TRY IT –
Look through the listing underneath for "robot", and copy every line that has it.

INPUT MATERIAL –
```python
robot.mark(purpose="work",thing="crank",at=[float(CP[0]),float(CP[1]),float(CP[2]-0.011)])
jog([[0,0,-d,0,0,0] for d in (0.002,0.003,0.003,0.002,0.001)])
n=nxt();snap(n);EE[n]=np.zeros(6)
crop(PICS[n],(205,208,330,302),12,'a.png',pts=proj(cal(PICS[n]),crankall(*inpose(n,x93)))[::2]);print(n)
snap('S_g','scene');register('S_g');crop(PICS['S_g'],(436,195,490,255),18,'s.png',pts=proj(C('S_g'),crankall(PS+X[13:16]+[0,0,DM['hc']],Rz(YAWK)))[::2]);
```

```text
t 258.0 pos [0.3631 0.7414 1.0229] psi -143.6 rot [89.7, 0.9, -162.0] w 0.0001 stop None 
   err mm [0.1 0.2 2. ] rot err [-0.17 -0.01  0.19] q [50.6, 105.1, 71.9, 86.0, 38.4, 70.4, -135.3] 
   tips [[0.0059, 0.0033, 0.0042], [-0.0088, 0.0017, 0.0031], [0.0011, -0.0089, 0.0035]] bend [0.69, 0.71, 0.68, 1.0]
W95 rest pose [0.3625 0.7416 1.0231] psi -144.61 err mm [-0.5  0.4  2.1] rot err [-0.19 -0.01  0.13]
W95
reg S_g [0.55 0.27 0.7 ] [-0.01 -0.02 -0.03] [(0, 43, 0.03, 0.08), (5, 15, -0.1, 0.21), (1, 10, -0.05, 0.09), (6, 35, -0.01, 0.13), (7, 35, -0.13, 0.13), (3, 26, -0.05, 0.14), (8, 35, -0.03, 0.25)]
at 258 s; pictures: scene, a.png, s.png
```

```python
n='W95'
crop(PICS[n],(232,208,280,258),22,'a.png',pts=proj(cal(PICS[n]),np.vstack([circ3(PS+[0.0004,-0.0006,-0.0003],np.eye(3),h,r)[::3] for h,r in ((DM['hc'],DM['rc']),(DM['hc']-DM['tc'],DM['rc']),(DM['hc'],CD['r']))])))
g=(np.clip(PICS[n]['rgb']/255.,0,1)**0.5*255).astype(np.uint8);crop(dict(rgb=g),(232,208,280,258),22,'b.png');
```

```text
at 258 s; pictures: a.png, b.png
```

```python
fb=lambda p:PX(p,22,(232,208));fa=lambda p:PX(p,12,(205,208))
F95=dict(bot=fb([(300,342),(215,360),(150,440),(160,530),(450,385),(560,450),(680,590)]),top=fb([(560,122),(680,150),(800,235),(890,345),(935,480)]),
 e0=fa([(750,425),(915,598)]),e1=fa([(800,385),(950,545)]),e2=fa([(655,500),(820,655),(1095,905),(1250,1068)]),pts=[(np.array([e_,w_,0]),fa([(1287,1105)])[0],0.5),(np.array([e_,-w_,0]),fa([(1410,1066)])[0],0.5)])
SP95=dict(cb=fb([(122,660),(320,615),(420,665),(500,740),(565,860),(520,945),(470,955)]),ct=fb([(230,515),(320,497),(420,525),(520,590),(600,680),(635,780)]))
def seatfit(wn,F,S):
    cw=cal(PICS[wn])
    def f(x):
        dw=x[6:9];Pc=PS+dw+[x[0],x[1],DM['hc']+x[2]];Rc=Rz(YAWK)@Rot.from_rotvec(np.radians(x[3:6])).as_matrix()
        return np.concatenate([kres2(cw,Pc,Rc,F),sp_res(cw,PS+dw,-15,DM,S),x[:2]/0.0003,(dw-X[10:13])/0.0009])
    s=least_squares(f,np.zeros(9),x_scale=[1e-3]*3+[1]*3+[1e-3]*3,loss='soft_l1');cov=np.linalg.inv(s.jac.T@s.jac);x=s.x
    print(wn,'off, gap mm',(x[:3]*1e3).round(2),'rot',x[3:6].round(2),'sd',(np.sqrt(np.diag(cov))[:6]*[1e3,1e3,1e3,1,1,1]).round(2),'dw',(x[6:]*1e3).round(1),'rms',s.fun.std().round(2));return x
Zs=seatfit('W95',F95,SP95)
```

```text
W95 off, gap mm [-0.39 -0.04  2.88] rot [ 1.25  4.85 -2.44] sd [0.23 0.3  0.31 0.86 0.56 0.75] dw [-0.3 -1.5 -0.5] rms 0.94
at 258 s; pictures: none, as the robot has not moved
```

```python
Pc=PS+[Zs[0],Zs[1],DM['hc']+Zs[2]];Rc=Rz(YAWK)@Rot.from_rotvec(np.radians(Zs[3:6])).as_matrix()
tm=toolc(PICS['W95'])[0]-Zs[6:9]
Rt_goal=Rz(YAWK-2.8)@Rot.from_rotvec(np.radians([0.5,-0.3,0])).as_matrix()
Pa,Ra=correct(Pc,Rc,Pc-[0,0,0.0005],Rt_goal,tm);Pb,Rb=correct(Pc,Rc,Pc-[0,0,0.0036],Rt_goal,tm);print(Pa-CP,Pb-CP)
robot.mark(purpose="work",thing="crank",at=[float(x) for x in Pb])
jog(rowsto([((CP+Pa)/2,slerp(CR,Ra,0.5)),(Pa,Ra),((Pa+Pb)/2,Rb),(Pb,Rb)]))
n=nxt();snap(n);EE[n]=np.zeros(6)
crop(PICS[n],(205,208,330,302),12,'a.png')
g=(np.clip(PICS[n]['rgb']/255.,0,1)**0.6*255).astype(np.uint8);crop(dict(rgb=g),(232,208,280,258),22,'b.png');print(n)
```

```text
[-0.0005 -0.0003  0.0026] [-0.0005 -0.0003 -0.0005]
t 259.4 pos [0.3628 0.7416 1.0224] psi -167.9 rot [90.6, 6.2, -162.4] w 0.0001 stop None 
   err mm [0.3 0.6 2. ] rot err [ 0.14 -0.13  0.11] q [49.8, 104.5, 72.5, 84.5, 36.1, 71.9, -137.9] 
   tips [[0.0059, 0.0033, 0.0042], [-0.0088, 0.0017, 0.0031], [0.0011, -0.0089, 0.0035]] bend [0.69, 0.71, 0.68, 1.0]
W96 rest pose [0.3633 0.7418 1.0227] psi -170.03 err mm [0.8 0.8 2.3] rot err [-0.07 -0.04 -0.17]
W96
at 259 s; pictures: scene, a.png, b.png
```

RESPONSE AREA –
robot.mark(purpose="work",thing="crank",at=[float(CP[0]),float(CP[1]),float(CP[2]-0.011)])
at 258 s; pictures: none, as the robot has not moved
robot.mark(purpose="work",thing="crank",at=[float(x) for x in Pb])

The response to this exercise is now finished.